Yes there is the actual flipping of the coin but we can model it mathematically and come up with a number that just “is”.
As mentioned I cannot actually perform an infinite number of coin flips. However, if I ask, “What are the chances of getting all heads on an infinite number of coin flips” I assume the answer would be “infinitely approaching zero”.
Alternatively, imagine I perform a calculation that comes up with an infinite series of .99999… I keep doing the math step by step and keep putting another “9” on the end of my string of nines (akin to me flipping a coin over and over again).
How is that different than what you proposed? If 0.99999 is never quite “1” but deemed to be one how is forever approaching zero but not quite zero not in the same boat?
Think of the universe as a box full of red, blue and green colored marbles. Given a large enough box, the same pattern of r,b,g is likely to repeat. The gist of that theory is there are a finite number of types of molecules and they take a finite amount of space, just like a big box of marbles. So theoretically, you could have another configuration of molecules that matches you or even an entire planet that happens to be exactly like Earth some distance away. Unfortuantely, that distance is several orders of magnitude further than the edge of the known universe. But theoretically possible.
Technically it could be in the next star system over but yeah…chances are it is nowhere near you.

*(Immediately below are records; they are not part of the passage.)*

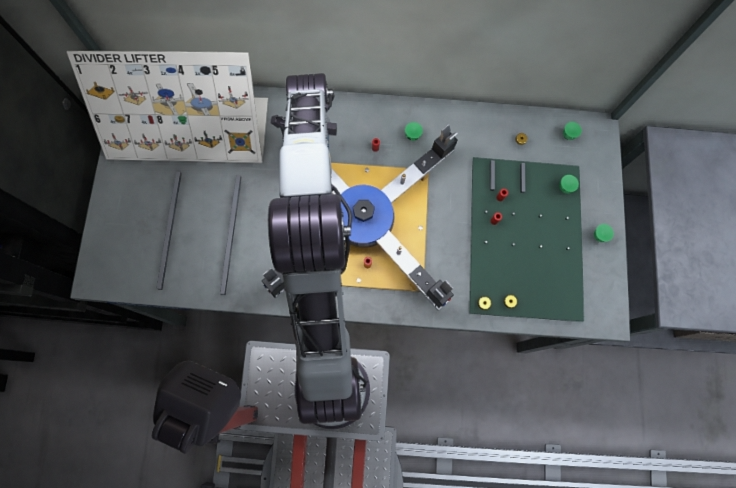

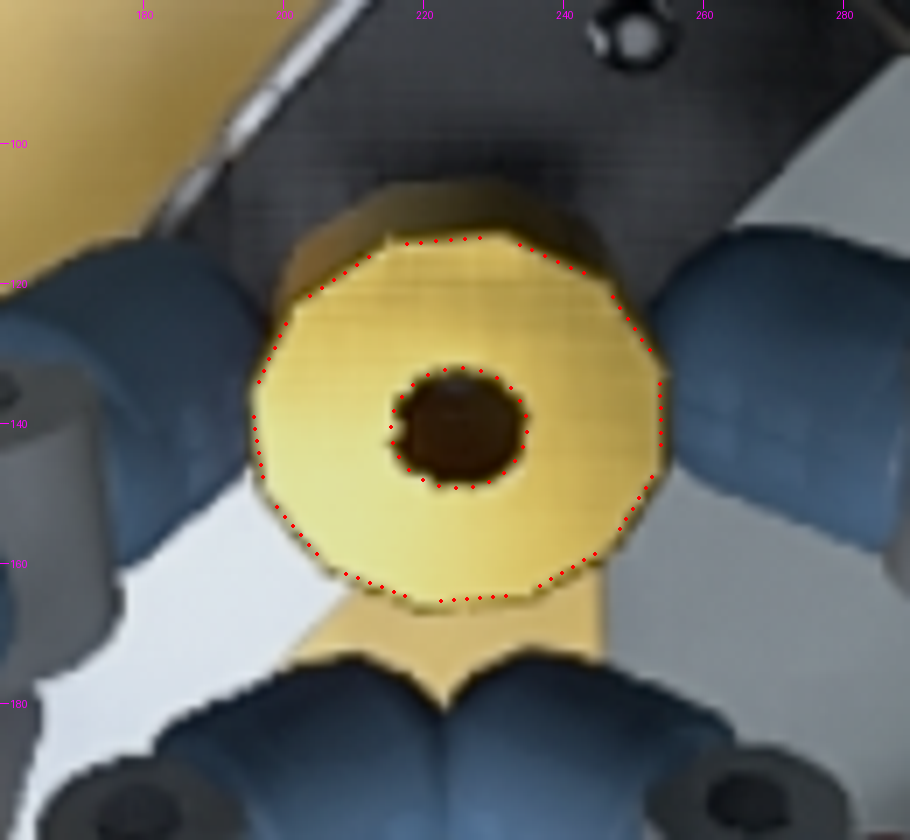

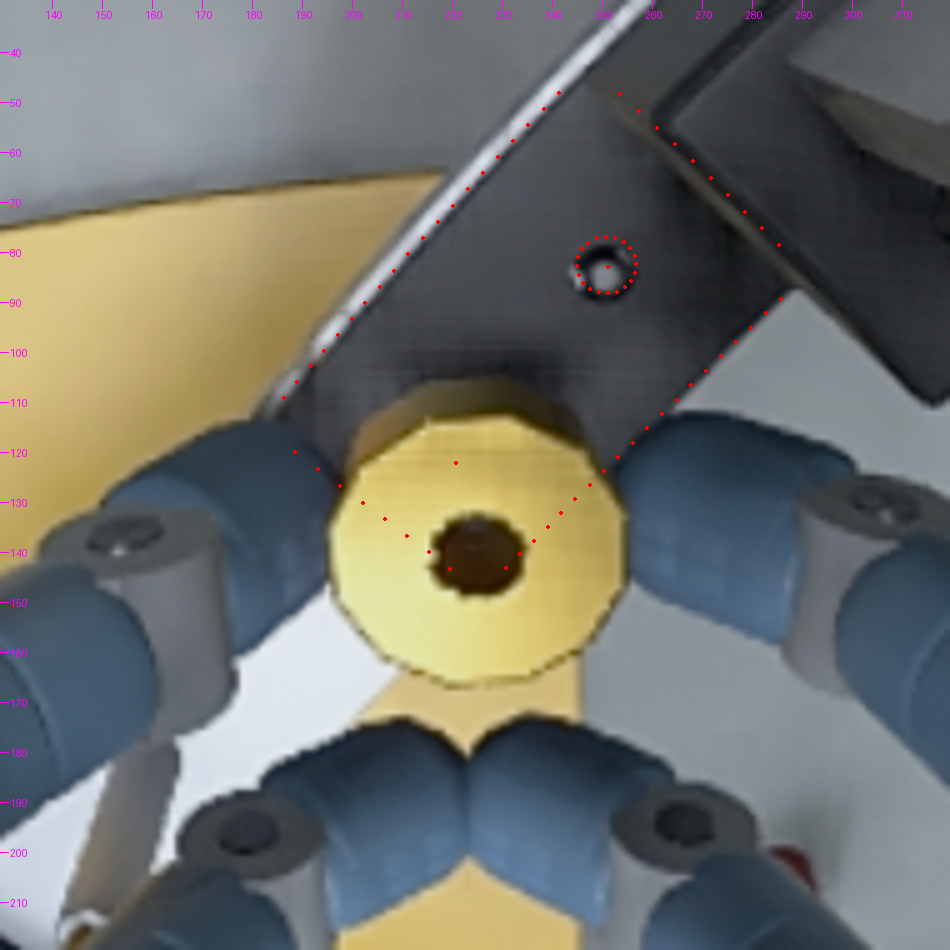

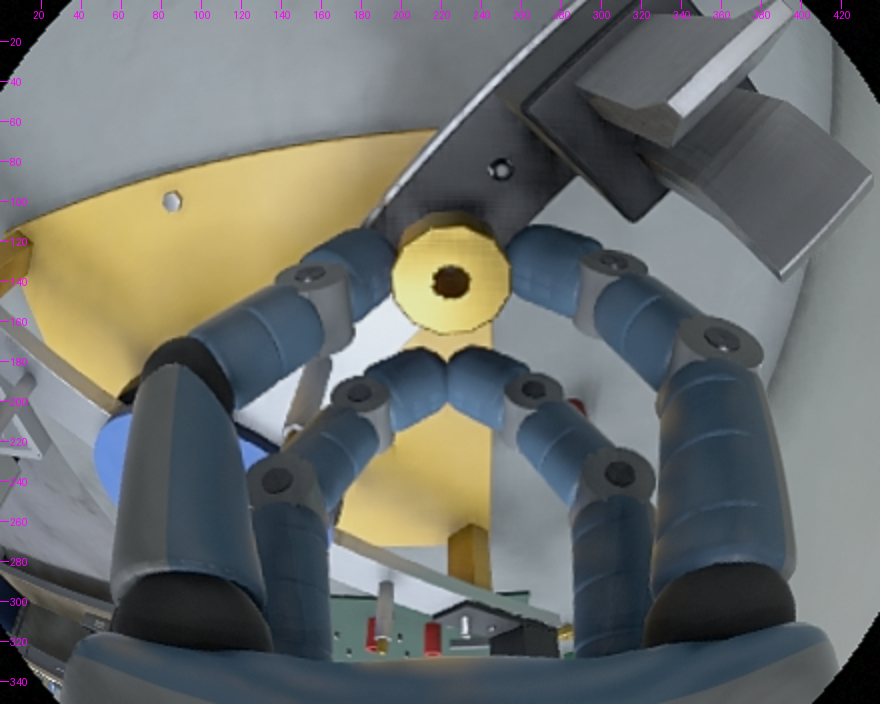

My old Calcs teacher said to think of it as two guys arguing a case before a judge. You name a number, greater than zero. Any number you want. I can, quick as a wink, respond with a counter-offer, which is less than your number, and yet also still greater than zero. You put forward 0.25; I respond with 0.2. You put forward 0.0002; I’m happy to respond with 0.00002. It’s a game you cannot win; no matter what positive number you put forward, I can successfully put forward a smaller positive number.
Now: can you put forward a number that is between 0.999… and 1 (non-inclusive)? Go ahead and try; I will put forward a number that is also between 0.999… and 1, which is closer to 1 than your number was. I can always do this.
There is, also, one further small difference. The notation of (say) 0.3333… for “1/3” is really only a matter of convenience, given that some people prefer a decimal expansion as an issue of style. Here, the number 1/3 has already been constructed. We aren’t attempting to construct 0.33333… by a process of adding more 3’s.
We could do this, of course. Sum over n for 1 to infinity of 3/10^n. This is a process that has a limit of 1/3. But we don’t have to do it that way, as, for instance, we pretty much have to for e or pi. We can’t construct e or pi, but 1/3 is a very, very simple construction.